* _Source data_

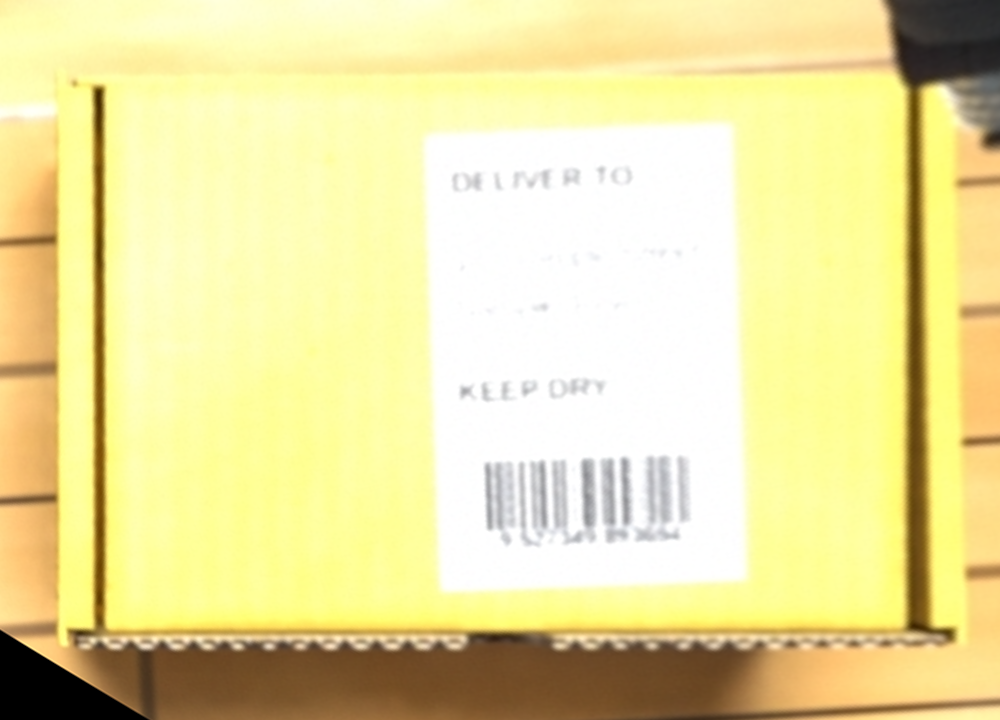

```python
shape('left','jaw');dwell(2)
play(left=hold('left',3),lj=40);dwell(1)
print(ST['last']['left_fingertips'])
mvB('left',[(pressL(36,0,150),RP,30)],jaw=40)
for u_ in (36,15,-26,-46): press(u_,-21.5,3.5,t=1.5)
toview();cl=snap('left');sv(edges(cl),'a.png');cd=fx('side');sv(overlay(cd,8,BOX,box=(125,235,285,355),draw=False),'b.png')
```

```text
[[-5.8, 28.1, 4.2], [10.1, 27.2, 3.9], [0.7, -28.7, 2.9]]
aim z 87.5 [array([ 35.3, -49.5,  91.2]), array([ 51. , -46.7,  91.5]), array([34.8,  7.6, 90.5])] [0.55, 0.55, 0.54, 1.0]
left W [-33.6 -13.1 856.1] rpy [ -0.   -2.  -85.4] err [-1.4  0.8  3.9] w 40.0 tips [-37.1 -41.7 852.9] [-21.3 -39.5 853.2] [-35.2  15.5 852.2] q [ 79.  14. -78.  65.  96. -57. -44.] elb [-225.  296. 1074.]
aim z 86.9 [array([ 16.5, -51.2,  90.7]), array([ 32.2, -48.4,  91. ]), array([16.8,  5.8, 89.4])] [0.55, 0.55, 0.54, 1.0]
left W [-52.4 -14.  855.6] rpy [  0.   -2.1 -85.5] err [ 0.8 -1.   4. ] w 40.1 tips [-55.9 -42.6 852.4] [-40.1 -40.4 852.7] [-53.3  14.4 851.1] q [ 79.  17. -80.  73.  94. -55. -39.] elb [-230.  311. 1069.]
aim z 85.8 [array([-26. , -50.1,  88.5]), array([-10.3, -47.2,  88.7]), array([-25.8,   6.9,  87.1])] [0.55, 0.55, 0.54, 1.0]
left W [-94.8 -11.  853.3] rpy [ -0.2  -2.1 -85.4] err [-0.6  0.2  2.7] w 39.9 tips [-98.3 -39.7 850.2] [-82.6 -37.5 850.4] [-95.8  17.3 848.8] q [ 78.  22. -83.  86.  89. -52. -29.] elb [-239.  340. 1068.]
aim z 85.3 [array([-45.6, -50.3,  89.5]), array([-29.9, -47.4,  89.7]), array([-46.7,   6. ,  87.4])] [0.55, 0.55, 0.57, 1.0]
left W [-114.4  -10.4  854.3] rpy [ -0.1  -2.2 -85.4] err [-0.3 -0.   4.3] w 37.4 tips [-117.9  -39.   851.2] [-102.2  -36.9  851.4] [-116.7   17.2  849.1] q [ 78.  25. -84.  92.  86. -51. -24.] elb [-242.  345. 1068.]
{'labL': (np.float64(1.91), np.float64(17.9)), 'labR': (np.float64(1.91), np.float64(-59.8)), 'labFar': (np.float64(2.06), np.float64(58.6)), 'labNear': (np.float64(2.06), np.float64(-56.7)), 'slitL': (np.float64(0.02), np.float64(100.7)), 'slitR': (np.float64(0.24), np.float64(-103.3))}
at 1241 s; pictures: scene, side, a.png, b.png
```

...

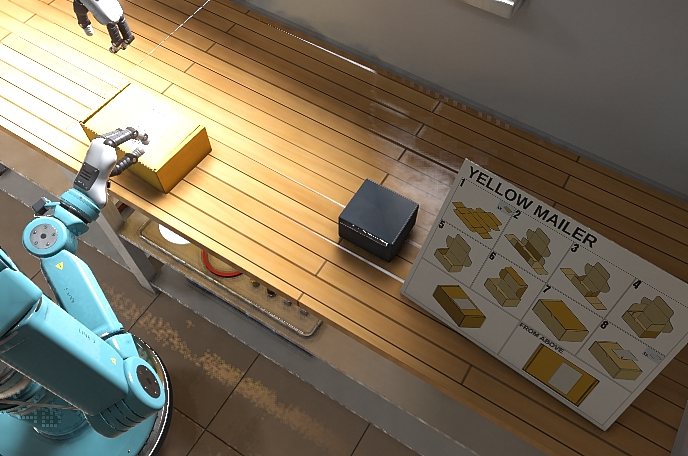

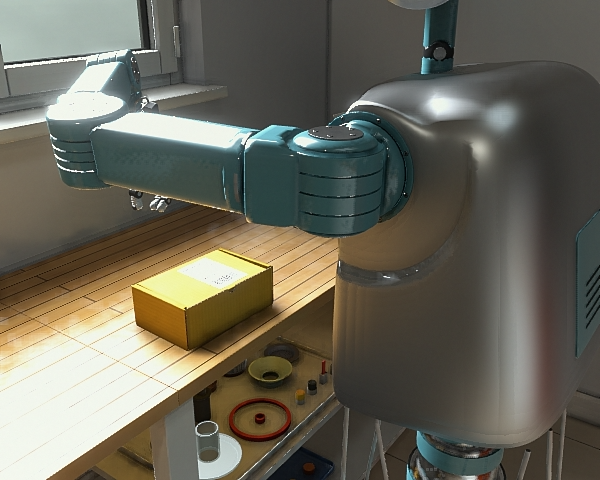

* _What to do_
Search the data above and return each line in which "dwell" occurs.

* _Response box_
shape('left','jaw');dwell(2)
play(left=hold('left',3),lj=40);dwell(1)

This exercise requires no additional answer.